These findings recommend that AI chatbots can now produce creative ideas at least as well as the typical human. The authors keep in mind that they just thought about performance in a single task associated with the evaluation of creativity. The authors propose that future research study might check out how AI can be integrated into the innovative process to improve human performance.
Mika Koivisto and Simone Grassini compared 256 human participants actions with those of 3 AI chatbots (Copy.Ai, chatgpt4, and chatgpt3) to AUTs for four items– a rope, a box, a pencil, and a candle light.
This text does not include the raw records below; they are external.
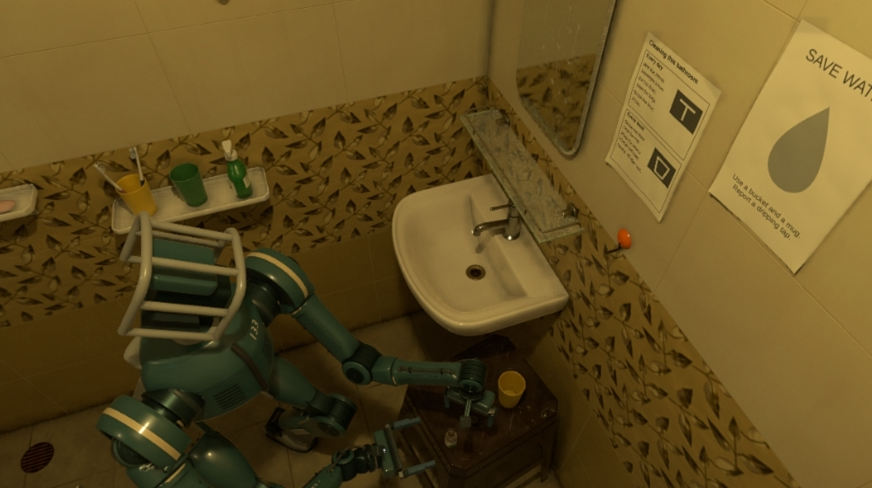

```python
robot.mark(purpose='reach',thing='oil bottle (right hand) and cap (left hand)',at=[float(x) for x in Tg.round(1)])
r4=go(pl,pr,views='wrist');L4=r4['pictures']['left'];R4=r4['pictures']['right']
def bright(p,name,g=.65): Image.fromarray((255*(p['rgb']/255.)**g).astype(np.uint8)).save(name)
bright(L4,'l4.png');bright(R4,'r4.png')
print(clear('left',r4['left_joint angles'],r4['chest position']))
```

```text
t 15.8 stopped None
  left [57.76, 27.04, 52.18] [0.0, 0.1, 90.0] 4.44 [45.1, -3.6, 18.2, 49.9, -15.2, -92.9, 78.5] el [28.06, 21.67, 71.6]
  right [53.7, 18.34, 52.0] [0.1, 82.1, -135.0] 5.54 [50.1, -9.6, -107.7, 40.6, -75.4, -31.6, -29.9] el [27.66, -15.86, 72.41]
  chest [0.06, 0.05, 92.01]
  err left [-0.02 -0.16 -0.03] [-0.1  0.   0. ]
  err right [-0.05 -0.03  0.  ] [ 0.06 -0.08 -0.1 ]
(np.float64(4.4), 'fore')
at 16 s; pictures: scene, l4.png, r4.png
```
The authors examined the creativity of the responses by score them on semantic range (how carefully associated the action was to the items initial use) and creativity.
A computational technique was used to measure semantic range on a scale from 0 to 2, whilst human critics, blind to the originators of the actions, subjectively ranked creativity from 1 to 5. Usually, the chatbot-generated responses scored significantly greater than the human reactions for both semantic distance (0.95 vs. 0.91) and imagination (2.91 vs. 2.47).
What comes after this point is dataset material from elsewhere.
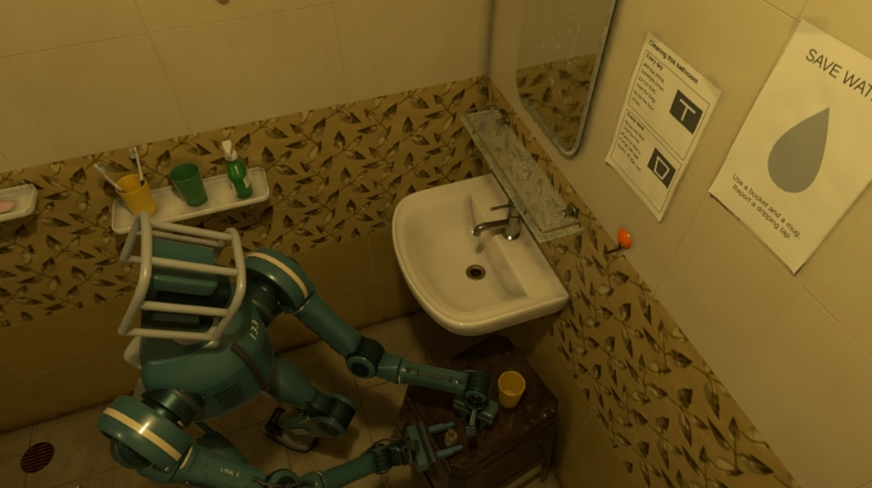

The human reactions had a far greater variety in both measures– the minimum scores were much lower than for the AI reactions, however the optimum ratings were usually higher. The very best human action outshined each chatbots finest reaction in seven out of 8 scoring categories.
These findings recommend that AI chatbots can now generate creative concepts at least along with the typical human. The authors keep in mind that they only thought about efficiency in a single task associated with the assessment of creativity. The authors propose that future research could check out how AI can be incorporated into the imaginative process to improve human efficiency.
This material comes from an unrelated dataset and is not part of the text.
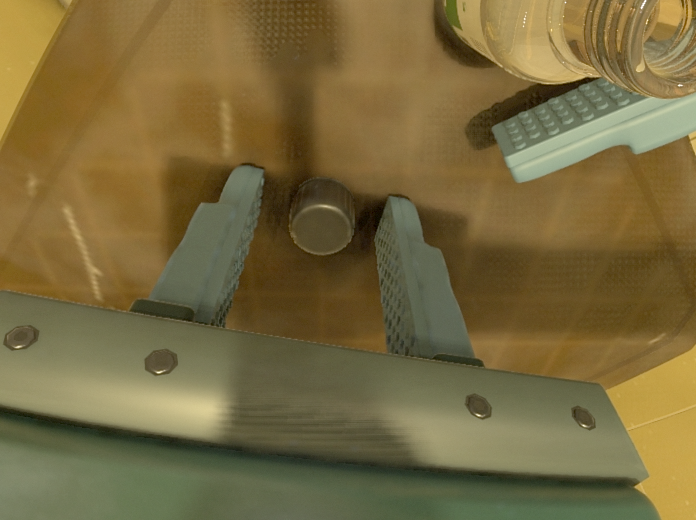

Referral: “Best human beings still surpass expert system in an innovative divergent thinking task” by Mika Koivisto and Simone Grassini, 14 September 2023, Scientific Reports.DOI: 10.1038/ s41598-023-40858-3.
The research study was funded by the University of Bergen.
A recent study indicates that AI chatbots might excel over the typical human in creative thinking jobs, such as suggesting alternative usages for everyday things. However, top-performing people still surpassed the very best chatbot leads to these jobs.
A recent research study published in the journal Scientific Reports recommends that big language model (LLM) AI chatbots might excel beyond the typical human in innovative jobs, like brainstorming alternate usages for typical items– a reflection of divergent thinking. Nevertheless, people who scored the greatest in these tasks still went beyond the top-performing chatbot results.
Divergent thinking is a kind of believed procedure frequently linked with imagination, highlighting the generation of various ideas or options for a particular task.
It is frequently examined with the Alternate Uses Task (AUT), in which participants are asked to come up with as lots of alternative uses for a daily things as possible within a brief time period. The responses are scored for four various classifications: fluency, flexibility, elaboration, and originality.